Kepala Bidang Perlindungan dan Jaminan Sosial Dinas Sosial Kendari Ishak Bulo menyampaikan, semua bantuan sosial yang digelontorkan pemerintah diperuntukkan kepada masyarakat miskin. Bantuan ini menyasar mereka yang paling sulit secara ekonomi, terbatas secara akses, dan kesulitan untuk memenuhi kebutuhan hidup harian.
“Baik itu PKH, hingga BPNT, semuanya untuk Masyarakat kecil. Termasuk juga kelompok pemulung laut yang ada di pesisir Kendari,” kata Ishak.
Jika selama ini mereka tidak mendapatkan bantuan, ia menduga data warga tersebut tidak tervalidasi hingga ke data pusat. Akibatnya, meski berkali-kali dimasukkan, nama warga tidak masuk sebagai penerima bantuan.
Ia menyarankan agar warga segera mengecek data administrasi, untuk melihat apakah semua informasi yang dimasukkan telah sinkron satu dengan yang lainnya. “Kalau pun juga datanya benar, memang bisa saja belum rezeki juga. Ini Kan yang menentukan bukan kita, semuanya dari pusat,” ucapnya.
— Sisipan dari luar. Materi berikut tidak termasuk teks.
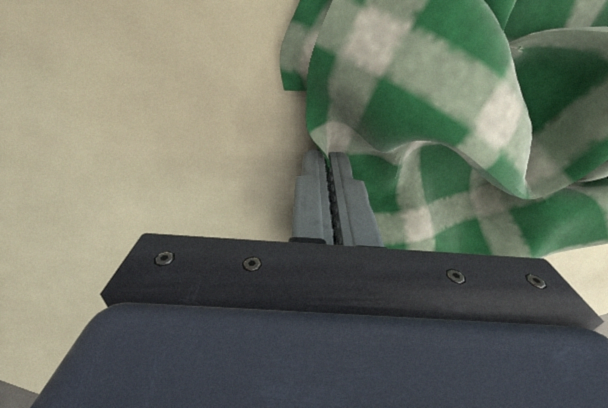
Ketua Kelompk Perempuan Pesisir Mutmainnya menyampaikan, sejumlah permasalahan ditemukan terkait penyaluran bantuan sosial ke masyarakat miskin. Selama ini, banyak dari perempuan yang juga kepala keluarga tidak tersentuh bantuan bertahun-tahun lamanya. Mutmainnya aktif mengorganisir perempuan pekerja informal, pemulung, dan ibu rumah tangga di pesisir Kendari. Sebagian dari mereka adalah kepala keluarga, juga warga lanjut usia.
Berdasarkan penelusuran awal, sedikitnya ada 20 keluarga dari organisasi yang terkendala dalam menerima bantuan. “Sejauh ini, ada enam orang pemulung yang tidak mendapatkan bantuan, atau telah masuk dalam daftar tapi tidak bisa mencairkan,” katanya.
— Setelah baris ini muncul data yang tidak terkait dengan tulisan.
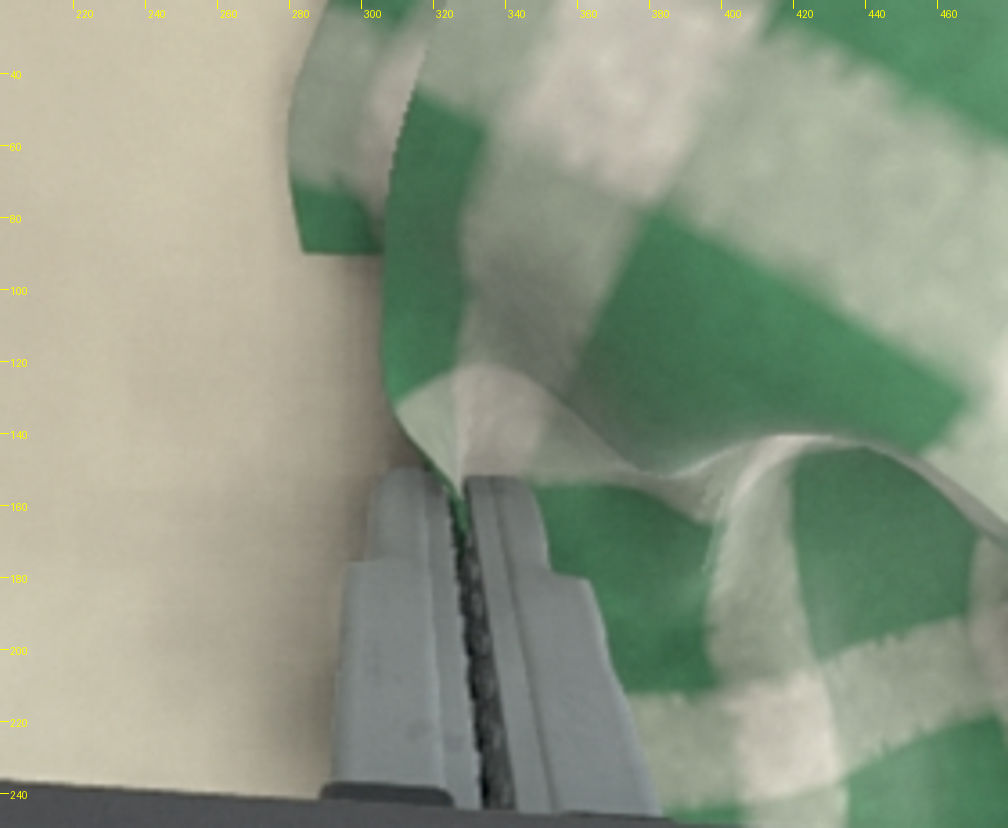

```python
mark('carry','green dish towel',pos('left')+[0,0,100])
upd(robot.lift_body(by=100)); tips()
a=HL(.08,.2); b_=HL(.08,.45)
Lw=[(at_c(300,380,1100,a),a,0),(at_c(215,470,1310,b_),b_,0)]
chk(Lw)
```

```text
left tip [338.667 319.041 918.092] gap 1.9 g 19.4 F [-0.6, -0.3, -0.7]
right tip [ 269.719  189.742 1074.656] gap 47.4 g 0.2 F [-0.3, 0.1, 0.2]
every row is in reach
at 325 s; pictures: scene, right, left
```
Oleh karena itu, saat ini ia sedang mengumpulkan data dan permasalahan yang dihadapi para masyarakat kecil yang tidak kunjung menerima bantuan. Ia berharap pemerintah memberikan perhatian lebih kepada masyarakat miskin agar tidak semakin terbebani kebutuhan dasar, terlebih di masa pandemi Covid-19.